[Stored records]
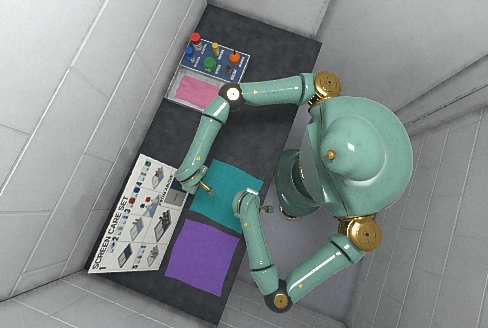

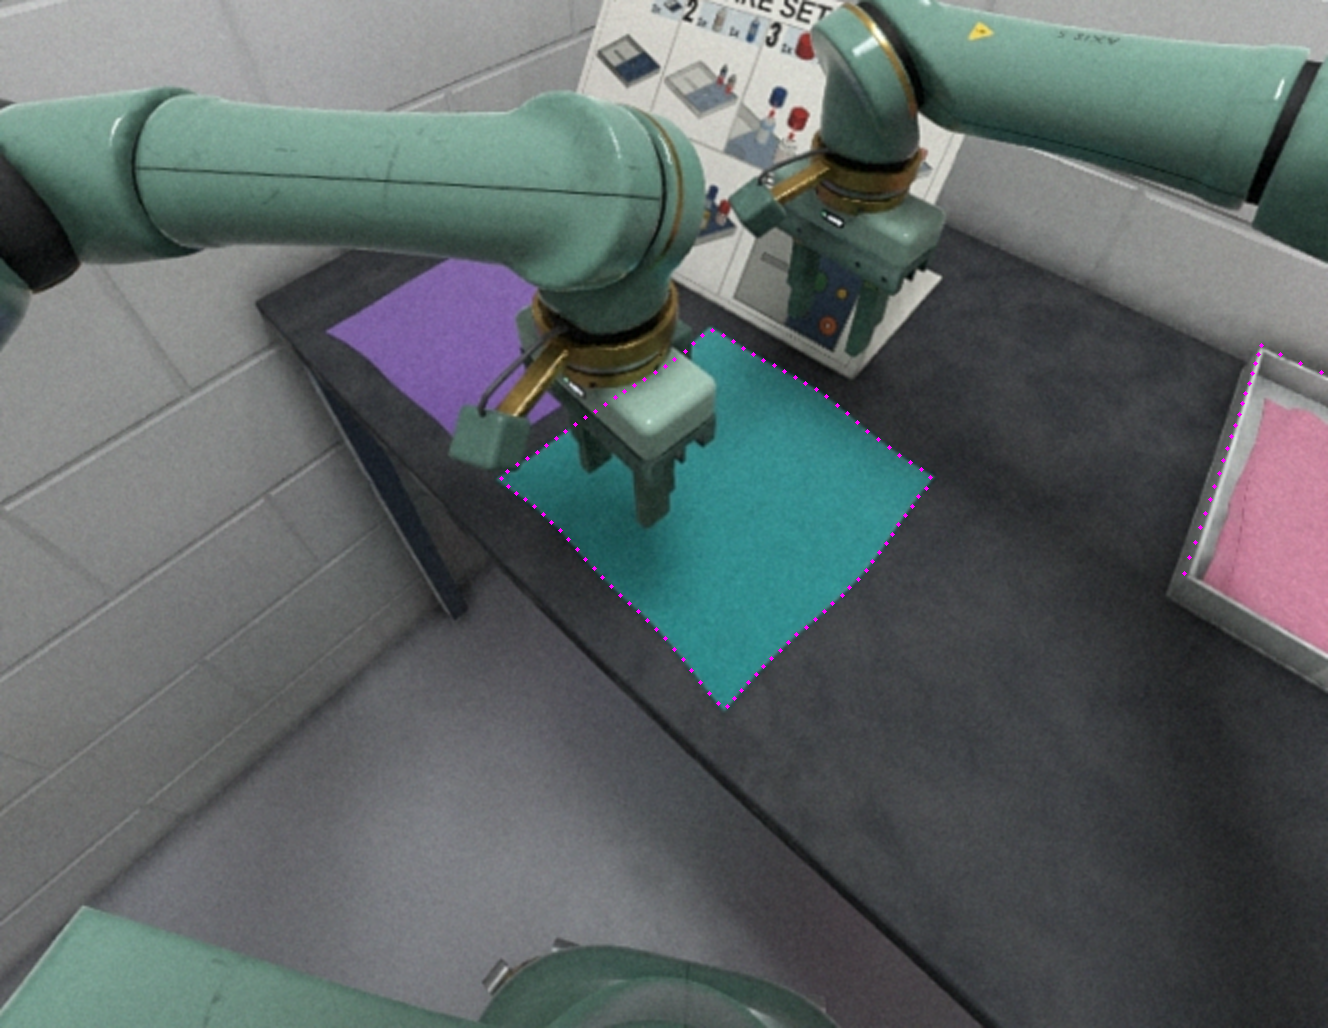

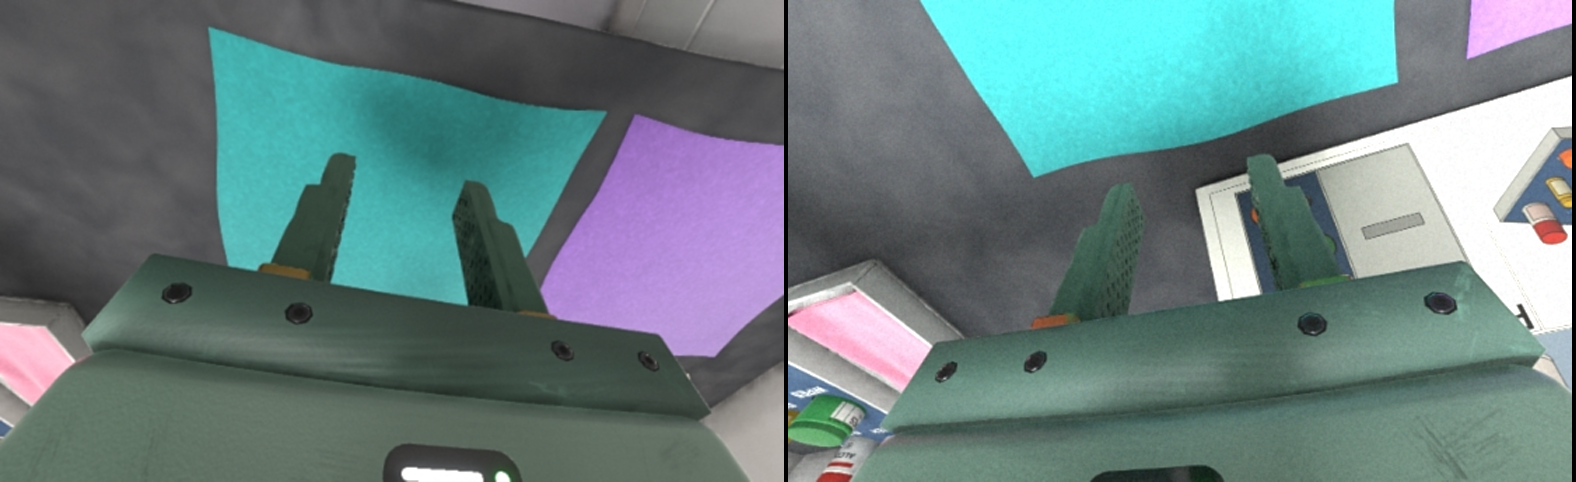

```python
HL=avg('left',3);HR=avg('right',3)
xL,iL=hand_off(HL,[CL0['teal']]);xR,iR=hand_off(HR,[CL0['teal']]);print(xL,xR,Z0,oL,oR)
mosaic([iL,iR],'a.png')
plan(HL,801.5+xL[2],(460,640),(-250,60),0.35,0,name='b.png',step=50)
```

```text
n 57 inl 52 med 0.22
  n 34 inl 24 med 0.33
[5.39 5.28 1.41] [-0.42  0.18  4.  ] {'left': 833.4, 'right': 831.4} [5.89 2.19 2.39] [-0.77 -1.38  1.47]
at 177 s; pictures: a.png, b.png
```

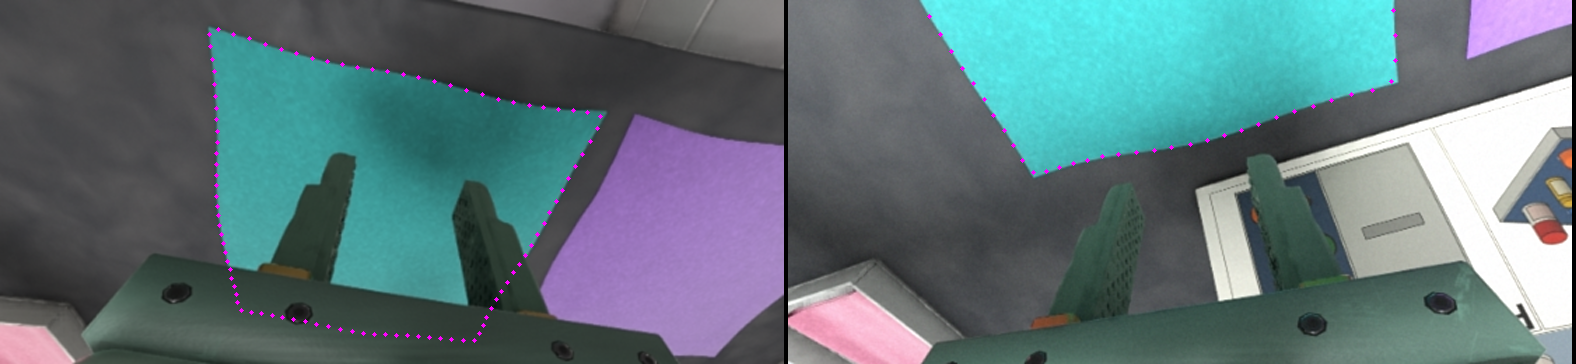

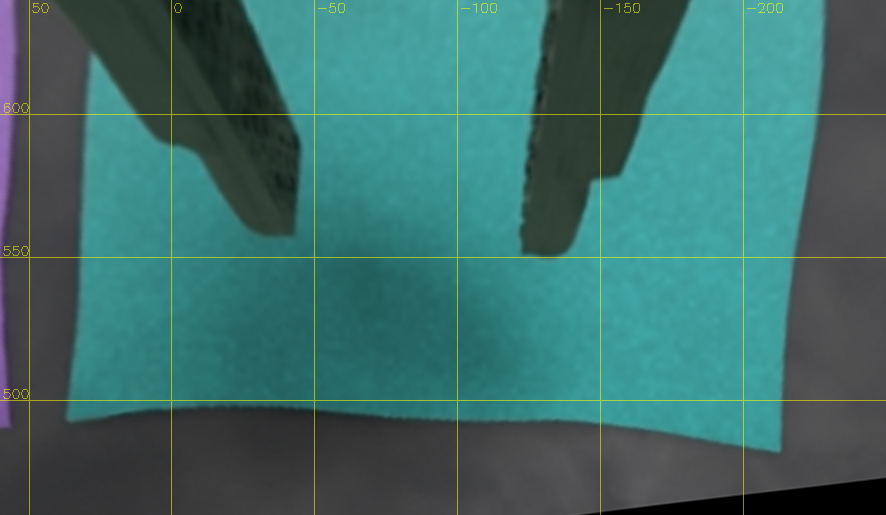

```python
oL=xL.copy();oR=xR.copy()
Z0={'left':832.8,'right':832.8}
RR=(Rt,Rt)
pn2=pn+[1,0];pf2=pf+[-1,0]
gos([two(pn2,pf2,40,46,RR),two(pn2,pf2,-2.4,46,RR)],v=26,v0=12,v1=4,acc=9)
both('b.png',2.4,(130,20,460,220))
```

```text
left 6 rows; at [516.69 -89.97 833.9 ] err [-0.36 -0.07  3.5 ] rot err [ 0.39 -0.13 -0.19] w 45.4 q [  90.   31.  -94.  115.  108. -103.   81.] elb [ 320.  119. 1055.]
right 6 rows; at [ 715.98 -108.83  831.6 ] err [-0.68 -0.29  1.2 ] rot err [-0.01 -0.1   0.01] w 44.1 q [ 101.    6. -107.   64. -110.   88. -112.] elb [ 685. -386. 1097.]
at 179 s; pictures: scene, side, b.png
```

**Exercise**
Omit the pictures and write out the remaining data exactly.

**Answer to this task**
```python
HL=avg('left',3);HR=avg('right',3)
xL,iL=hand_off(HL,[CL0['teal']]);xR,iR=hand_off(HR,[CL0['teal']]);print(xL,xR,Z0,oL,oR)
mosaic([iL,iR],'a.png')
plan(HL,801.5+xL[2],(460,640),(-250,60),0.35,0,name='b.png',step=50)
```

```text
n 57 inl 52 med 0.22
  n 34 inl 24 med 0.33
[5.39 5.28 1.41] [-0.42  0.18  4.  ] {'left': 833.4, 'right': 831.4} [5.89 2.19 2.39] [-0.77 -1.38  1.47]
at 177 s; pictures: a.png, b.png
```



```python
oL=xL.copy();oR=xR.copy()
Z0={'left':832.8,'right':832.8}
RR=(Rt,Rt)
pn2=pn+[1,0];pf2=pf+[-1,0]
gos([two(pn2,pf2,40,46,RR),two(pn2,pf2,-2.4,46,RR)],v=26,v0=12,v1=4,acc=9)
both('b.png',2.4,(130,20,460,220))
```

```text
left 6 rows; at [516.69 -89.97 833.9 ] err [-0.36 -0.07  3.5 ] rot err [ 0.39 -0.13 -0.19] w 45.4 q [  90.   31.  -94.  115.  108. -103.   81.] elb [ 320.  119. 1055.]
right 6 rows; at [ 715.98 -108.83  831.6 ] err [-0.68 -0.29  1.2 ] rot err [-0.01 -0.1   0.01] w 44.1 q [ 101.    6. -107.   64. -110.   88. -112.] elb [ 685. -386. 1097.]
at 179 s; pictures: scene, side, b.png
```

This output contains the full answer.